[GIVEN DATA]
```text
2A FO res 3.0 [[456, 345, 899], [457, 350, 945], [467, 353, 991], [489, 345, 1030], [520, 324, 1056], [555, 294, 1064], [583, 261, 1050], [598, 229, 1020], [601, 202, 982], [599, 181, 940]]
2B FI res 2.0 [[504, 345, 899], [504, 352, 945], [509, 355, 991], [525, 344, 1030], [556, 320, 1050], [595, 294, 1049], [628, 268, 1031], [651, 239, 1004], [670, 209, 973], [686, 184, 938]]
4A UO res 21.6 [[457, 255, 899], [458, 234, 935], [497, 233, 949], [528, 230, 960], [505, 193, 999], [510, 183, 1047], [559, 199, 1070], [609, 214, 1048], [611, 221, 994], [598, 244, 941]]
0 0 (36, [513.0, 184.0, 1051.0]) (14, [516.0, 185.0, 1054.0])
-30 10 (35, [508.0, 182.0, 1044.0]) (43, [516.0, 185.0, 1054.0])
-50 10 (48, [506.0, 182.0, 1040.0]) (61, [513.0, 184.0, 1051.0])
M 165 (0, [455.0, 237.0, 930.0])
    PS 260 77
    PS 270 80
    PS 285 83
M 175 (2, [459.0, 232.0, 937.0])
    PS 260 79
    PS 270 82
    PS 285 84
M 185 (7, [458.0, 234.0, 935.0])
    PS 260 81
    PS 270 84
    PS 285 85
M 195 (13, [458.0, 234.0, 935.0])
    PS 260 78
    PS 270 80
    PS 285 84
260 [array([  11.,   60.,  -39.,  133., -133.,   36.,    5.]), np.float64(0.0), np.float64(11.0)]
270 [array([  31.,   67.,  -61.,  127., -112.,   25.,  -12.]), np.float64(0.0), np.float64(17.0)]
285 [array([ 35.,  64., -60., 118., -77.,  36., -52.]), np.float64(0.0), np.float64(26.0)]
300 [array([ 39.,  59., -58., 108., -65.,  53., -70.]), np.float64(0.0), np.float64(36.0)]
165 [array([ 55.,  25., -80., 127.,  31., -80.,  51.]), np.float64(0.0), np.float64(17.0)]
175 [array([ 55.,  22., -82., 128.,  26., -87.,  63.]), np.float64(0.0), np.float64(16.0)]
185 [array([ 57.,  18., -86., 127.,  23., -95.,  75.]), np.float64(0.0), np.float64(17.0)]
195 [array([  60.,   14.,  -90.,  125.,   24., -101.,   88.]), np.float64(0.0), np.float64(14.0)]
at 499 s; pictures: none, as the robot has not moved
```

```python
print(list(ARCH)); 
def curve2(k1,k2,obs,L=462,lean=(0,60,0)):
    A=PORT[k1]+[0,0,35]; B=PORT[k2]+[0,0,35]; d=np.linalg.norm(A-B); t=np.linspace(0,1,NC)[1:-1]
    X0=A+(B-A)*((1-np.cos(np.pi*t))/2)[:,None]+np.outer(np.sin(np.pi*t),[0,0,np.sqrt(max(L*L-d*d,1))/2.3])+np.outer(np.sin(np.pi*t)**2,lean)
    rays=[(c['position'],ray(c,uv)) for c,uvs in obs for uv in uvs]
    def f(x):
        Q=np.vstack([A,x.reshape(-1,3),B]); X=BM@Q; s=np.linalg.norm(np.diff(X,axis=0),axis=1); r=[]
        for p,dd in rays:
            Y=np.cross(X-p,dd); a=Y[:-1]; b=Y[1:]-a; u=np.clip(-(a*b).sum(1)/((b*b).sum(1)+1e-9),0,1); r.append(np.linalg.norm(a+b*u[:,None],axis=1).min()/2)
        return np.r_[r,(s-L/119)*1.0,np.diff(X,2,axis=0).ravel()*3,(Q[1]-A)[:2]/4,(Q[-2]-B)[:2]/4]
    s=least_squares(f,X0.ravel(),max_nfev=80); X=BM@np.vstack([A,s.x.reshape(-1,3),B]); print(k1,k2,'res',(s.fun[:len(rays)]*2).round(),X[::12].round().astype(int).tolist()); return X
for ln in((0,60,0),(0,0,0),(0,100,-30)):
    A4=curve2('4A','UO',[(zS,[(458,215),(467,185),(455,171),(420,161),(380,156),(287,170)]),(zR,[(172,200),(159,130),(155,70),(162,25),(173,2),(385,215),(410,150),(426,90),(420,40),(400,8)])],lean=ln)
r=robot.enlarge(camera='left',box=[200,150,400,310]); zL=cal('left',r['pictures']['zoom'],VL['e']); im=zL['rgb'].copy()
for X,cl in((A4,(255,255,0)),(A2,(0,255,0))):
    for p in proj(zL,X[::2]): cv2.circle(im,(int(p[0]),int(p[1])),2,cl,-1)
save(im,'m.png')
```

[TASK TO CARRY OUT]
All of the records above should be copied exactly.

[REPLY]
```text
2A FO res 3.0 [[456, 345, 899], [457, 350, 945], [467, 353, 991], [489, 345, 1030], [520, 324, 1056], [555, 294, 1064], [583, 261, 1050], [598, 229, 1020], [601, 202, 982], [599, 181, 940]]
2B FI res 2.0 [[504, 345, 899], [504, 352, 945], [509, 355, 991], [525, 344, 1030], [556, 320, 1050], [595, 294, 1049], [628, 268, 1031], [651, 239, 1004], [670, 209, 973], [686, 184, 938]]
4A UO res 21.6 [[457, 255, 899], [458, 234, 935], [497, 233, 949], [528, 230, 960], [505, 193, 999], [510, 183, 1047], [559, 199, 1070], [609, 214, 1048], [611, 221, 994], [598, 244, 941]]
0 0 (36, [513.0, 184.0, 1051.0]) (14, [516.0, 185.0, 1054.0])
-30 10 (35, [508.0, 182.0, 1044.0]) (43, [516.0, 185.0, 1054.0])
-50 10 (48, [506.0, 182.0, 1040.0]) (61, [513.0, 184.0, 1051.0])
M 165 (0, [455.0, 237.0, 930.0])
    PS 260 77
    PS 270 80
    PS 285 83
M 175 (2, [459.0, 232.0, 937.0])
    PS 260 79
    PS 270 82
    PS 285 84
M 185 (7, [458.0, 234.0, 935.0])
    PS 260 81
    PS 270 84
    PS 285 85
M 195 (13, [458.0, 234.0, 935.0])
    PS 260 78
    PS 270 80
    PS 285 84
260 [array([  11.,   60.,  -39.,  133., -133.,   36.,    5.]), np.float64(0.0), np.float64(11.0)]
270 [array([  31.,   67.,  -61.,  127., -112.,   25.,  -12.]), np.float64(0.0), np.float64(17.0)]
285 [array([ 35.,  64., -60., 118., -77.,  36., -52.]), np.float64(0.0), np.float64(26.0)]
300 [array([ 39.,  59., -58., 108., -65.,  53., -70.]), np.float64(0.0), np.float64(36.0)]
165 [array([ 55.,  25., -80., 127.,  31., -80.,  51.]), np.float64(0.0), np.float64(17.0)]
175 [array([ 55.,  22., -82., 128.,  26., -87.,  63.]), np.float64(0.0), np.float64(16.0)]
185 [array([ 57.,  18., -86., 127.,  23., -95.,  75.]), np.float64(0.0), np.float64(17.0)]
195 [array([  60.,   14.,  -90.,  125.,   24., -101.,   88.]), np.float64(0.0), np.float64(14.0)]
at 499 s; pictures: none, as the robot has not moved
```

```python
print(list(ARCH)); 
def curve2(k1,k2,obs,L=462,lean=(0,60,0)):
    A=PORT[k1]+[0,0,35]; B=PORT[k2]+[0,0,35]; d=np.linalg.norm(A-B); t=np.linspace(0,1,NC)[1:-1]
    X0=A+(B-A)*((1-np.cos(np.pi*t))/2)[:,None]+np.outer(np.sin(np.pi*t),[0,0,np.sqrt(max(L*L-d*d,1))/2.3])+np.outer(np.sin(np.pi*t)**2,lean)
    rays=[(c['position'],ray(c,uv)) for c,uvs in obs for uv in uvs]
    def f(x):
        Q=np.vstack([A,x.reshape(-1,3),B]); X=BM@Q; s=np.linalg.norm(np.diff(X,axis=0),axis=1); r=[]
        for p,dd in rays:
            Y=np.cross(X-p,dd); a=Y[:-1]; b=Y[1:]-a; u=np.clip(-(a*b).sum(1)/((b*b).sum(1)+1e-9),0,1); r.append(np.linalg.norm(a+b*u[:,None],axis=1).min()/2)
        return np.r_[r,(s-L/119)*1.0,np.diff(X,2,axis=0).ravel()*3,(Q[1]-A)[:2]/4,(Q[-2]-B)[:2]/4]
    s=least_squares(f,X0.ravel(),max_nfev=80); X=BM@np.vstack([A,s.x.reshape(-1,3),B]); print(k1,k2,'res',(s.fun[:len(rays)]*2).round(),X[::12].round().astype(int).tolist()); return X
for ln in((0,60,0),(0,0,0),(0,100,-30)):
    A4=curve2('4A','UO',[(zS,[(458,215),(467,185),(455,171),(420,161),(380,156),(287,170)]),(zR,[(172,200),(159,130),(155,70),(162,25),(173,2),(385,215),(410,150),(426,90),(420,40),(400,8)])],lean=ln)
r=robot.enlarge(camera='left',box=[200,150,400,310]); zL=cal('left',r['pictures']['zoom'],VL['e']); im=zL['rgb'].copy()
for X,cl in((A4,(255,255,0)),(A2,(0,255,0))):
    for p in proj(zL,X[::2]): cv2.circle(im,(int(p[0]),int(p[1])),2,cl,-1)
save(im,'m.png')
```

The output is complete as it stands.